Military grants waivers to felons, while dismissing gays
Posted by Rosa Brooks

From today's NYT, an example of true policy irrationality:

The number of waivers granted to Army recruits with criminal backgrounds has grown about 65 percent in the last three years, increasing to 8,129 in 2006 from 4,918 in 2003, Department of Defense records show.

Meanwhile, the military continues to dismiss highly qualified personnel (including Arabic and Farsi linguists) because they're... gasp... homosexual.

Continue reading "Military grants waivers to felons, while dismissing gays" »

February 07, 2007

Defense

How to Hide, c. 2007: Velcro & Pixels
Posted by Rosa Brooks

In Shakespeare's Macbeth, Malcolm's soldiers disguise their assault on Castle Dunsinane by holding tree branches from Burnham Wood over their heads. (They thus fulfil the prophesy: "Macbeth shall never vanquished be until / Great Birnam wood to high Dunsinane Hill / Shall come against him.")

In the high tech era of modern combat, disguising yourself as a tree won't cut it anymore, and the Army has responded with by replacing the old fatigues and BDUs with new "Army Combat Uniforms." The new uniforms replace the old green/brown splotches with grayish digital pixels, which means that when a soldier in a new Army Combat Uniform stands directly in front of a large computer screen, you won't be able to see him.

No, really. Apparently it works in the desert, too.

The new ACU also replaces archaic medieval devices such as "buttons" with velcro. My question: what happens when some poor soldier is in a situation where being quiet is really important? Hunkered down, outnumbered, hoping to wait out the enemy patrols and make it back to safety.... But, he desperately needs to get at something that is IN HIS POCKET or under his shirt... and there is no way to do this without a LOUD velcro-ripping noise, which gives away his position!

Okay. I am certain that the best and brightest military minds are aware of this issue and it is not actually a problem. Right? Right?

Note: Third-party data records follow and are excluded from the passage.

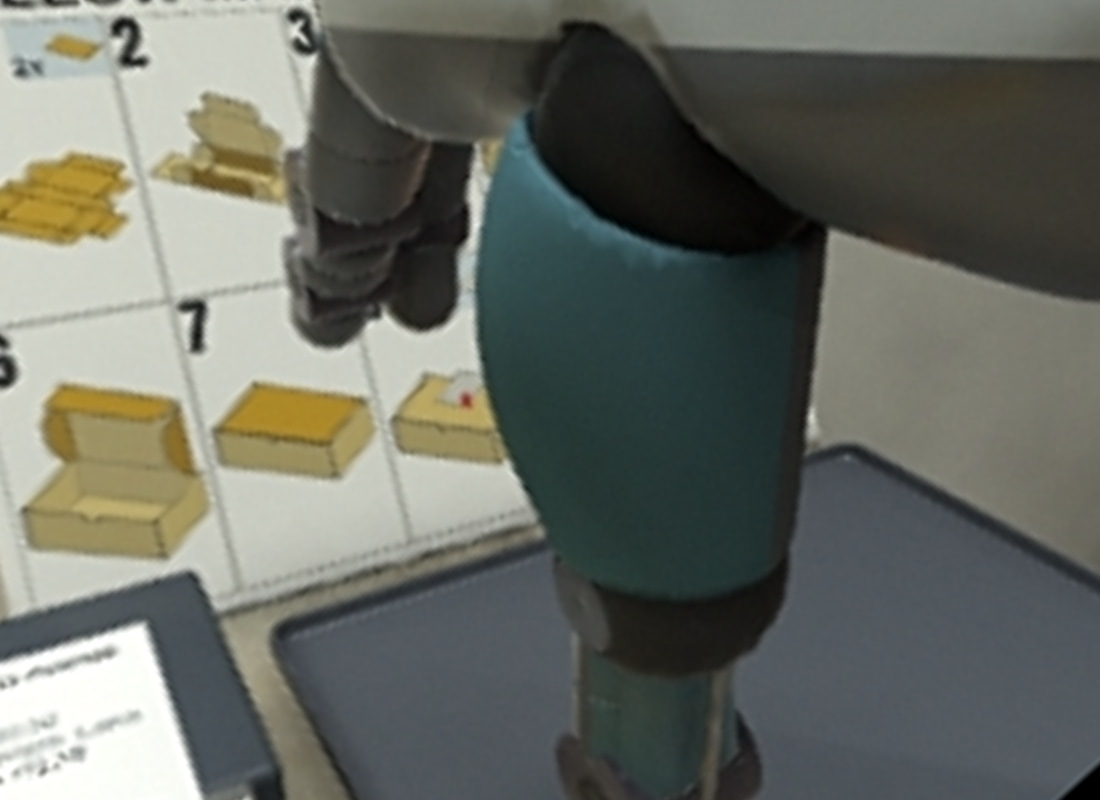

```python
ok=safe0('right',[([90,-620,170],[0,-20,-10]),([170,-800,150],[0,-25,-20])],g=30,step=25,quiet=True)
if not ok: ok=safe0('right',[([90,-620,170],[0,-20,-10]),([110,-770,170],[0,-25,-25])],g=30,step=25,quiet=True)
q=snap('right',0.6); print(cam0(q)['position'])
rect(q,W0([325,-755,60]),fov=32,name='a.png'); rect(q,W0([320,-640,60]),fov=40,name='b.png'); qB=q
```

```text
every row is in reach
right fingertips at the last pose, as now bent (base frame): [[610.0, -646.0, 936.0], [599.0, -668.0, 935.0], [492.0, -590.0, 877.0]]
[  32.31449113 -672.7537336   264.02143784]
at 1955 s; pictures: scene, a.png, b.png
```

(Learn more about the ACUs and see lots of pictures at Globesecurity.org.)

Acupic04s

February 05, 2007

Defense, Intelligence, Iraq, Middle East, Potpourri, Terrorism

Counterinsurgency warfare as military malpractice
Posted by Rosa Brooks

Edward Luttwak of CSIS has a piece in this month's Harper's called "Counterinsurgency warfare as military malpractice." Luttwak begins with a critical analysis of the Army's new counterinsurgency field manual, FM 3-24 DRAFT, written by David Petraeus, among others, then moves on apply this to Iraq. He concludes that the new counterinsrgency manual's "prescriptions are in the end of little or no use and amount to a kind of malpractice. All its best methods, all its clever tactics, all the treasure and blood that the United States has been willing to expend, cannot overcome the crippling ambivalence of occupiers who refuse to govern, and their principles and inevitable refusal to out-terrorize the insurgents...."

Read it (it's not available online-- you'll have to buy the magazine! Sorry).

January 25, 2007

Defense

In Defense of "Mercenaries"
Posted by Lorelei Kelly

Remember that old movie "Escape from New York?" the one where the city has become a large prison populated by violent and depraved criminals. A story  that fell between the cracks of the State of the Union--two downed Blackwater helicopters, five Americans dead--made me remember the images from that film. No escape, not by land, not by air, not by sea.

Some news reports speculate that four of the five were shot on the ground. Ugh and sigh. I know it is hard for some people to feel outrage or grief over the death of private military contractors--an attitude that I often find is supported by perverse logic and misplaced anger about our own government's dysfunction. The bottom line is that the privatization of US National Security  is a trend that has been ongoing for years. It was a conversation that Congress forgot to have during the heady government-hatin hoe down that passed for a legislature for the past decade. So here we are. The Post reported that there are  some 100,000 contractors in Iraq alone, including 25,000 private security contractors.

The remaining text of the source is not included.